All software functionalities stem from real-world scenarios. ZMigrate’s use cases fall into three categories:  

  • Standard Mode  

Most users migrate from existing virtualization/cloud platforms (e.g., VMware) to ZStack. Using VMware vSphere APIs (agentless, recommended), ZMigrate leverages VADP+CBT technology to replicate VMware VM data through encrypted channels to ZStack target VMs (automatically created via ZStack APIs using BootImage). When cutover conditions are met, ZMigrate stops replication, switches the target VM’s boot disk to the source system disk, and starts the ZStack VM to complete migration.  

ZMigrate also supports reverse migration from ZStack back to VMware for rollback scenarios.  

standard mode

  • Mounted Disk Mode  

Used when maintenance windows are uncertain or target IP addresses are unavailable. This mode requires only one IP to copy source data first, with cutover performed after target IPs are ready. Similar to standard mode, the target gateway mounts multiple VM disks to store replicated data. During cutover, ZMigrate automatically creates VMs and attaches the pre-copied disks.  

mounted disk mode

  • PE Mode

For legacy systems (e.g., unmaintained embedded devices, industrial PCs) requiring continuity, PE mode uses an OfflineKit image to boot the source, copy data offline to target VMs, and perform cutover. Agent-based replication is optional for systems without downtime windows but is discouraged for fragile legacy environments to avoid modifications.  

pe mode

Three-Step Migration Process  

Using virtualization platform migration as an example:  

1. Prepare Environment & Start Platform  

After deploying ZStack Cloud/ZSphere, create a ZMigrate management node VM (using Server_gateway image) as both manager and data gateway. For large-scale online migrations, consider adding a dedicated migration network.  

add data gateway

Action: Add Data Gateway

To enable VMware-to-ZStack rollback, define both VMware and ZStack as targets:  

Add VMware Target

Action: Add VMware Target

Add ZStack Cloud Target

Action: Add ZStack Cloud Target

2. Select Hosts & Start Data Sync  

After configuring targets and gateways, select source hosts (e.g., a VMware Windows 2019 VM) to create replication tasks.  

Add Source Host

Action: Add Source Host

Create Sync Task

Action: Create Sync Task

data replication started

Status: Target replication objects created; data replication started

Adjust incremental sync frequency post-initial replication to minimize RPO for live migrations.  

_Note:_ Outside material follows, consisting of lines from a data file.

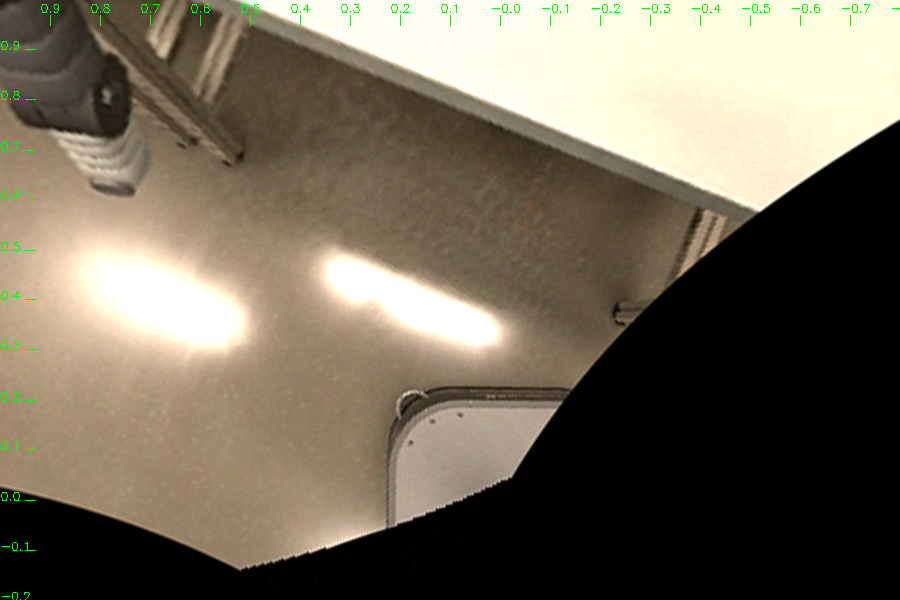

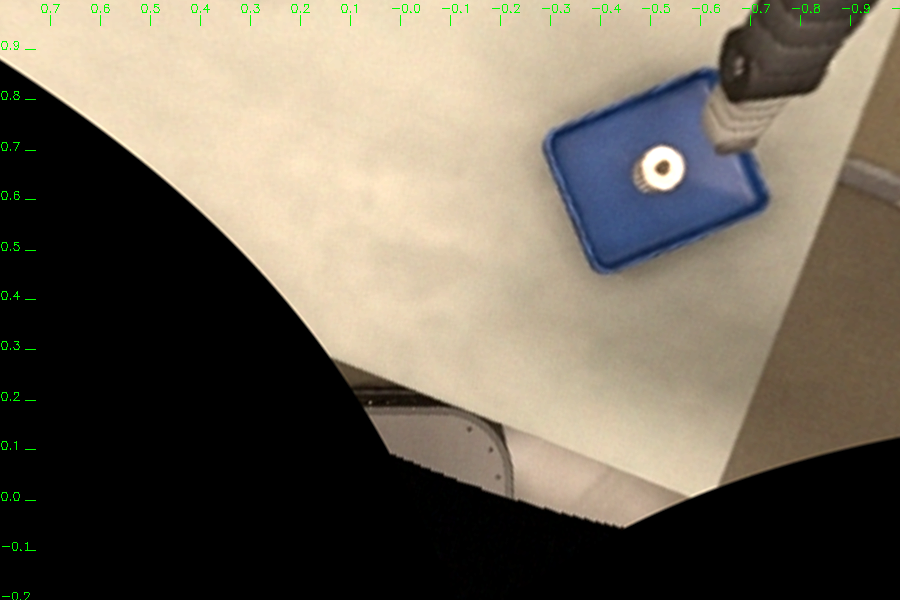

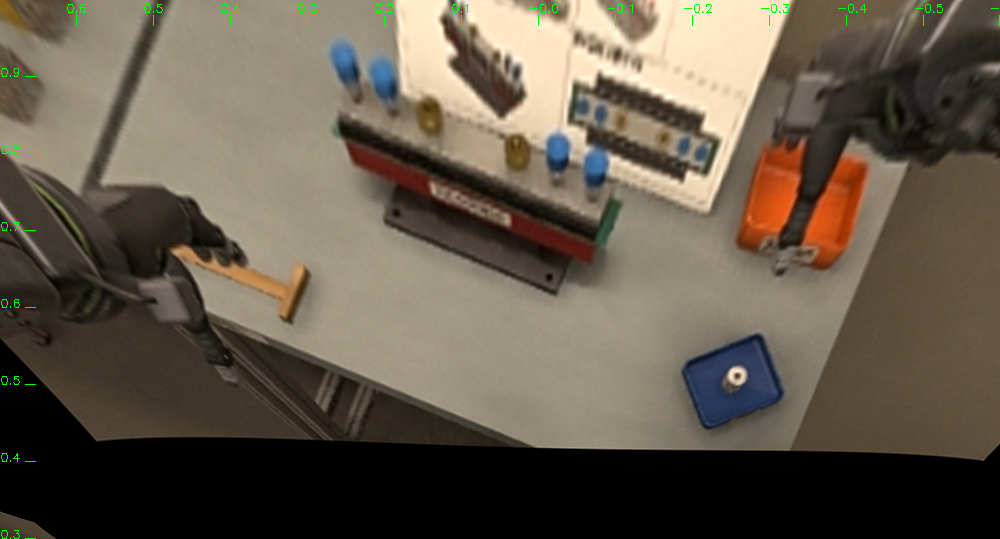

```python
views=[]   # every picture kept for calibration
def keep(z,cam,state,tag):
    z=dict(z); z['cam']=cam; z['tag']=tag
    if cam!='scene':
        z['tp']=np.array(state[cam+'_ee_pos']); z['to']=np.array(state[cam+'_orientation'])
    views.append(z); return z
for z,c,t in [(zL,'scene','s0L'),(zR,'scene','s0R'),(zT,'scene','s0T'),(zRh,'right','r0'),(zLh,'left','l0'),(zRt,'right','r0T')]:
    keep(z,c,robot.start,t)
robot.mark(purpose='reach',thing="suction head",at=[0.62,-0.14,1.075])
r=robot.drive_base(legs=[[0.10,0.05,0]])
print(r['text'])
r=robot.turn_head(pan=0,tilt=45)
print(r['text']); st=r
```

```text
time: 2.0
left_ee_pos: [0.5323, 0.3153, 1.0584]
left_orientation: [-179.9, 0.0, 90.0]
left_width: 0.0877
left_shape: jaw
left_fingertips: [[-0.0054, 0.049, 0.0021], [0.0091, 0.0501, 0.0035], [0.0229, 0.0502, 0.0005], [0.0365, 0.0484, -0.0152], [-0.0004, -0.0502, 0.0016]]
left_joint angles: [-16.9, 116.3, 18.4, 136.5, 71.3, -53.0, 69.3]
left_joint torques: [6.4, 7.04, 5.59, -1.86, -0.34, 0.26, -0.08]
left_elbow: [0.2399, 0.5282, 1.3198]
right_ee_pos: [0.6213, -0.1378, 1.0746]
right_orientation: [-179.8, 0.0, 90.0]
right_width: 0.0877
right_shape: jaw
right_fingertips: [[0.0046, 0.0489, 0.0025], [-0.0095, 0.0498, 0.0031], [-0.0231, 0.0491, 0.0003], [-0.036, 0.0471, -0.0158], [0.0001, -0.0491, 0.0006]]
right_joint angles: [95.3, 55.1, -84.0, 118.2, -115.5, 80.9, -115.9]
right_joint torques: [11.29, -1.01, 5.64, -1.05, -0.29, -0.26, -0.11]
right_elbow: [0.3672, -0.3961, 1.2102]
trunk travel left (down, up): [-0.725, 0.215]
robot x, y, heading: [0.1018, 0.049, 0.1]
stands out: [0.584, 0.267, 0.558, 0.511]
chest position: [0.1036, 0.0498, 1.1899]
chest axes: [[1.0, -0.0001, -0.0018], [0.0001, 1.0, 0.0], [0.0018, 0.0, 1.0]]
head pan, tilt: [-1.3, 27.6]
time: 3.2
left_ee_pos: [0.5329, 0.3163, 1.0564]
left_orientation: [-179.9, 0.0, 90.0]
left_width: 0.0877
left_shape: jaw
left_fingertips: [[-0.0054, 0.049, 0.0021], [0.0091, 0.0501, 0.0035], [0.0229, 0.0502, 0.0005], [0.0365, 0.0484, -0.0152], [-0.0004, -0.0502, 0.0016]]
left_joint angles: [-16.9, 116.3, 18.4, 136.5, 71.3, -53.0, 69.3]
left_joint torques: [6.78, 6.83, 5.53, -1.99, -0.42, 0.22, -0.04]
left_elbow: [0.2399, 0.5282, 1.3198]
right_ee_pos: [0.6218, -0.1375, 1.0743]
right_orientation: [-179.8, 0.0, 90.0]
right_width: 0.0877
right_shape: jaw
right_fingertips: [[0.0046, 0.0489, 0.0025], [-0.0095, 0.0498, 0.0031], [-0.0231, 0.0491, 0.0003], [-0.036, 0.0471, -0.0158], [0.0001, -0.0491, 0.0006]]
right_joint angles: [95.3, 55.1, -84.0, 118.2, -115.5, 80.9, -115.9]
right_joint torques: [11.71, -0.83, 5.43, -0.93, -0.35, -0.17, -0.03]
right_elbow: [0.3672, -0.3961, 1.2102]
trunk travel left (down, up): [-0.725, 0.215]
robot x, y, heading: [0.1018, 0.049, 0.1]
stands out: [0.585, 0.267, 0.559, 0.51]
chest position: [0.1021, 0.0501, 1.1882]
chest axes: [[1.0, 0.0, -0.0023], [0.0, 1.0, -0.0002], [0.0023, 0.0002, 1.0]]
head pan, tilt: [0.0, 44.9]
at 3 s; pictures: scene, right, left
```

3. Coordinate Service Cutover  

ZMigrate takes into consideration that most migration projects involve a migration testing phase, therefore providing two switchover options to address the following scenarios:

Immediate switchover: Typically implemented during the final stages of a project. After the project team confirms readiness for cutover, this action will terminate data synchronization from the source machine to the target machine, while simultaneously activating the target machine according to predefined configurations. The business unit can then proceed with subsequent application cutover operations.

Replica disk testing: Primarily used during mid-project testing phases. When the project team conducts migration testing, this option creates a virtual machine replica based on the current snapshot without terminating data synchronization between source and target machines. This replica is used for validation by the business unit.

Switchover method

Action: Switchover method

Confirm final production configuration of virtual machines

Action: Confirm final production configuration of virtual machines

Confirm successful data migration

Status: Confirm successful data migration

Conclusion

Migration is a critical undertaking as it directly impacts business continuity. It must be meticulously managed as a formal project – neither omitting essential steps nor making arbitrary decisions based on intuition. While tools can simplify migration processes, comprehensive project management remains indispensable. Especially in the current trend of domestic innovation and VMware replacement, migration incidents have become one of the primary factors affecting business continuity. We must approach every migration with utmost professionalism to maintain customer trust!